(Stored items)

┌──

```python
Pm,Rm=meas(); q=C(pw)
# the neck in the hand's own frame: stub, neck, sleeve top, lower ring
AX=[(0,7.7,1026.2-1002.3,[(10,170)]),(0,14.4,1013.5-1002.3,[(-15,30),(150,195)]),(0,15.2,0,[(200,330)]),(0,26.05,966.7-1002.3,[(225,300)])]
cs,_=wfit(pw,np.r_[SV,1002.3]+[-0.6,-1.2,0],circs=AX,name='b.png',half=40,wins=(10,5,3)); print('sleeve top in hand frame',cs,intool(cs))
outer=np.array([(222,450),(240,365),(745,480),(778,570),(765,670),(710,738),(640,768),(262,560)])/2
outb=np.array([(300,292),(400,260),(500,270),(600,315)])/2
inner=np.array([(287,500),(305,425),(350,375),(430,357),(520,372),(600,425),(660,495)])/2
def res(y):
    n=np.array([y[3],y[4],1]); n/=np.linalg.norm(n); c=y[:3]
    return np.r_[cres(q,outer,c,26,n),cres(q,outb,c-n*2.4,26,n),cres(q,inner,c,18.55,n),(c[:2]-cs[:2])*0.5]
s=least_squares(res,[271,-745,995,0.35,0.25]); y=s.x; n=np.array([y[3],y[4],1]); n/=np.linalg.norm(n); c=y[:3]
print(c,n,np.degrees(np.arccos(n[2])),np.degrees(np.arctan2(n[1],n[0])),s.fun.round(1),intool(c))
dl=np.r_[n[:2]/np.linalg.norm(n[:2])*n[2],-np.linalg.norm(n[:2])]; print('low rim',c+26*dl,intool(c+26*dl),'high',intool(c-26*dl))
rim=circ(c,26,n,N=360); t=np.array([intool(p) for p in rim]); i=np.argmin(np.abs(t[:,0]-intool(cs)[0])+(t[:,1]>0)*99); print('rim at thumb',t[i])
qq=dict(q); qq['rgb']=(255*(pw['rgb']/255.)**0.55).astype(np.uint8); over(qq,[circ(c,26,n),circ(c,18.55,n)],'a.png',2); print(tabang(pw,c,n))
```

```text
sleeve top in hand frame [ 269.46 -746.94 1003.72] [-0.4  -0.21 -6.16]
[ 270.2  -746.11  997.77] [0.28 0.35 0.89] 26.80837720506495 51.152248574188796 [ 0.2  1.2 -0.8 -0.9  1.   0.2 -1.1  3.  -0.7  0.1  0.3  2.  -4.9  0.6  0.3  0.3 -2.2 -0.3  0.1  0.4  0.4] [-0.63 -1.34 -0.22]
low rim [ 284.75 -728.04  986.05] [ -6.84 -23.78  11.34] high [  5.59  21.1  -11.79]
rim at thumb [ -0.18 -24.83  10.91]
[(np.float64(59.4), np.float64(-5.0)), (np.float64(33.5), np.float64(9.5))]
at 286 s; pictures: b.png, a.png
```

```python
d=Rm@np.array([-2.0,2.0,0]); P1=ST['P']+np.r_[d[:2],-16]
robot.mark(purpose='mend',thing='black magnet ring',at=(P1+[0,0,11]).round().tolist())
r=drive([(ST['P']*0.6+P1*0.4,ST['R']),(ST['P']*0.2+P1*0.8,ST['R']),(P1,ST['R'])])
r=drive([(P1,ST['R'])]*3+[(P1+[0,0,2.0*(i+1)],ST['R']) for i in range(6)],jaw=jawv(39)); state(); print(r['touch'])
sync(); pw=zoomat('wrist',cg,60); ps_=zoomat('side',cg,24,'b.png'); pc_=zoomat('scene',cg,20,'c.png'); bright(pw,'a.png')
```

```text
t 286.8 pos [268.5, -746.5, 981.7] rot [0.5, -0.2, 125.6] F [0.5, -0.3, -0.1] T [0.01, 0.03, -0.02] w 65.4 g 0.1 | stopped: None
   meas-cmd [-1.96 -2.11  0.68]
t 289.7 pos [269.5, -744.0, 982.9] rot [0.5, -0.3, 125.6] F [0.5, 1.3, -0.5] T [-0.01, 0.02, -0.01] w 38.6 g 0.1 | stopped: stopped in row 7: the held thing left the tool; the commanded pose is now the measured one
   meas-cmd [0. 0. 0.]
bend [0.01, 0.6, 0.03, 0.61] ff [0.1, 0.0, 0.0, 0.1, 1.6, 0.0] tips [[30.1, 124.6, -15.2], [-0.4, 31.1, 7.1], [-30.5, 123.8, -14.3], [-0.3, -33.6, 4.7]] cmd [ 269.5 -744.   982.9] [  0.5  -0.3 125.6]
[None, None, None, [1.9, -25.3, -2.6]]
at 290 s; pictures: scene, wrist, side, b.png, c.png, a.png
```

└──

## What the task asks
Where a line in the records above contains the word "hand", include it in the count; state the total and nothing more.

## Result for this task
3